The evolution of problem and social competence behaviors during toddlerhood: A prospective population-based cohort survey.

Research in developmental psychopathology has long been preoccupied with rather broad categories of behavior, but we know little about the specific behaviors that comprise these categories. The objective of this study was to: (a) estimate the prevalence of problem and social competence behaviors in the general population of children at 17 months of age, and (b) describe the continuity and discontinuity in the degree to which children exhibit these behaviors between 17 and 29 months of age. The results show that frequent problem behaviors are not typical of children under two years of age. Further, the results suggest that it is possible to distinguish between different types of problem behaviors before two years of age. In addition, the results show that gender differences in some problem behaviors are already present before two years of age, and increase in magnitude during toddlerhood. Finally, the results show that interindividual differences in problem behaviors observed before two years of age are stable.
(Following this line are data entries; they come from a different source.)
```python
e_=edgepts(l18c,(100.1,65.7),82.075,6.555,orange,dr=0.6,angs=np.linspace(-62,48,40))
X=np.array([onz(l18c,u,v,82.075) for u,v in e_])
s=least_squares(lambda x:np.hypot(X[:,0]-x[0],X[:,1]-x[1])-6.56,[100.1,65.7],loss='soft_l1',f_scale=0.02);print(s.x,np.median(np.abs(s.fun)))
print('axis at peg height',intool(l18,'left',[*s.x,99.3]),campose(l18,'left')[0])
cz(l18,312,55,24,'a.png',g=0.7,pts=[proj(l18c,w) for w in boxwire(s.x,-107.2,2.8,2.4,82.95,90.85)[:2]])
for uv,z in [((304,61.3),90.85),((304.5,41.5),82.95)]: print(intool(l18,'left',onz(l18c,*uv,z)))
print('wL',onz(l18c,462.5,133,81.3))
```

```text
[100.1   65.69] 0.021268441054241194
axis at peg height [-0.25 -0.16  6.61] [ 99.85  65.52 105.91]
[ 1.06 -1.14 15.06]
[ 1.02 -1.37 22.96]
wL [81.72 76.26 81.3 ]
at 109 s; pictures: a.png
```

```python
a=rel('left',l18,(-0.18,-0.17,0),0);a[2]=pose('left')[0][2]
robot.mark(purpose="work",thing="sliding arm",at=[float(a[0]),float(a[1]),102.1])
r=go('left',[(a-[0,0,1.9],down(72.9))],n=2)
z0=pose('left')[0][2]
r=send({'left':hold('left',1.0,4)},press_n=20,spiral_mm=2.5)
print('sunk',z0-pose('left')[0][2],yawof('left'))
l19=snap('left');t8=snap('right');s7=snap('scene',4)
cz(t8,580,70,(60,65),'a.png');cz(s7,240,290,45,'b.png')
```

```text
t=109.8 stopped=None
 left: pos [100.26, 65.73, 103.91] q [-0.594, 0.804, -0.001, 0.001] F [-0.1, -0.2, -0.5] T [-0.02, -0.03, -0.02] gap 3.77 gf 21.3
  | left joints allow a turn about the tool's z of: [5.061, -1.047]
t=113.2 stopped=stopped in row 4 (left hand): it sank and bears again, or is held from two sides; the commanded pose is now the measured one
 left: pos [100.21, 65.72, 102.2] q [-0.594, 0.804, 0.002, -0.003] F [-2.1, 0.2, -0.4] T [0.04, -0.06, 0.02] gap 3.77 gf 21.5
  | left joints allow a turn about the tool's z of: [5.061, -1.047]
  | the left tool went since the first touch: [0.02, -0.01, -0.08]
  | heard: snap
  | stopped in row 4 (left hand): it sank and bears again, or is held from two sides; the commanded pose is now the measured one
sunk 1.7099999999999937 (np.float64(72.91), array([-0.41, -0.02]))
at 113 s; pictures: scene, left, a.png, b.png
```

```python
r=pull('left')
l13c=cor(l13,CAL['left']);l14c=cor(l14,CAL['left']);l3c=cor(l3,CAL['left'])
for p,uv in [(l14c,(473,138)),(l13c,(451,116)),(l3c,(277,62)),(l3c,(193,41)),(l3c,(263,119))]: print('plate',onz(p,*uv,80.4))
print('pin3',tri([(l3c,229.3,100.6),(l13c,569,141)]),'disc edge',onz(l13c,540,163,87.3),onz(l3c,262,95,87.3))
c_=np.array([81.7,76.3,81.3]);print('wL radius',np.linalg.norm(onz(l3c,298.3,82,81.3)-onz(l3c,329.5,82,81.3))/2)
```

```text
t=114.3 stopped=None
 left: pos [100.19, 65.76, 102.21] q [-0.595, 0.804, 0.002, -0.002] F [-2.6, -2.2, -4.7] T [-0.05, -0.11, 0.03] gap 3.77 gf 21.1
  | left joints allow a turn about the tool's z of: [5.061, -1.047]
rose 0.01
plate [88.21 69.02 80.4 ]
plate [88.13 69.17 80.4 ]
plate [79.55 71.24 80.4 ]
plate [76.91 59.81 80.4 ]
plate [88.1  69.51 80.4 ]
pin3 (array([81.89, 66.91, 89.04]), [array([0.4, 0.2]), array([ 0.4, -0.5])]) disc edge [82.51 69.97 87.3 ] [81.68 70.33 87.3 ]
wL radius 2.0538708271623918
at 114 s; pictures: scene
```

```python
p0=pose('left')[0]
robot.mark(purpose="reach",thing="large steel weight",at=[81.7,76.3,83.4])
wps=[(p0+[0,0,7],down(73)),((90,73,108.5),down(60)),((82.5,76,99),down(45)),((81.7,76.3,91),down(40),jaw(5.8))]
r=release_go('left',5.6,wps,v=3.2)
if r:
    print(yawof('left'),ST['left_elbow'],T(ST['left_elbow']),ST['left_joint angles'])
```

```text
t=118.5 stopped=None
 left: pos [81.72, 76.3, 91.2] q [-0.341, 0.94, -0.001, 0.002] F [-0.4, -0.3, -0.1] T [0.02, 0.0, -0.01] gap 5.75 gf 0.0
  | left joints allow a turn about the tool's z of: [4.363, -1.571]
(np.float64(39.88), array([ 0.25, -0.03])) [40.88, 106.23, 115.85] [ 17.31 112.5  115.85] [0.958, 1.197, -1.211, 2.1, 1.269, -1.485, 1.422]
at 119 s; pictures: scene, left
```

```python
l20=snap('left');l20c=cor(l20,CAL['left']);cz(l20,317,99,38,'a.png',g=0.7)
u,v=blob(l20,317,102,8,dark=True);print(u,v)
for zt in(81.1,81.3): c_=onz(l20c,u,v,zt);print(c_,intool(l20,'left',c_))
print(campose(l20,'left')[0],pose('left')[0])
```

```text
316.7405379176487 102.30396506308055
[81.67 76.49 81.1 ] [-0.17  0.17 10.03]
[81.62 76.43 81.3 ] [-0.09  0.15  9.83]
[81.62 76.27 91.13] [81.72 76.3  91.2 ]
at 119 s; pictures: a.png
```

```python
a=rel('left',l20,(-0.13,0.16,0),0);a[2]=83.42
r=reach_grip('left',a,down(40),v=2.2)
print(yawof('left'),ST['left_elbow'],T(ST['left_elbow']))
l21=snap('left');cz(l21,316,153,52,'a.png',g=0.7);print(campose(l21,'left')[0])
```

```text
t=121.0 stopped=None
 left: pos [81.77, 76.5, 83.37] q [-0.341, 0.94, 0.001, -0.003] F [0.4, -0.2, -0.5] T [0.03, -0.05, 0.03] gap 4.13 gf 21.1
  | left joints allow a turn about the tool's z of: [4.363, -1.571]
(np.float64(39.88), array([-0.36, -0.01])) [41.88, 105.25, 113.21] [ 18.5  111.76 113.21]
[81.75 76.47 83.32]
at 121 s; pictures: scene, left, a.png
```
The predictive accuracy of frequent problem behaviors in children at 17 months of age was limited, however, with often a majority of toddlers not behaving this way a year later. Overall, our results suggest that toddlerhood represents a critical period when behavioral and emotional problems of potentially clinical significance emerge. Pediatricians should routinely ask parents to report the frequency of their young children's problem behaviors during child health supervision visits so that children whose frequent problem behaviors persist over time can be identified and possibly referred for treatment.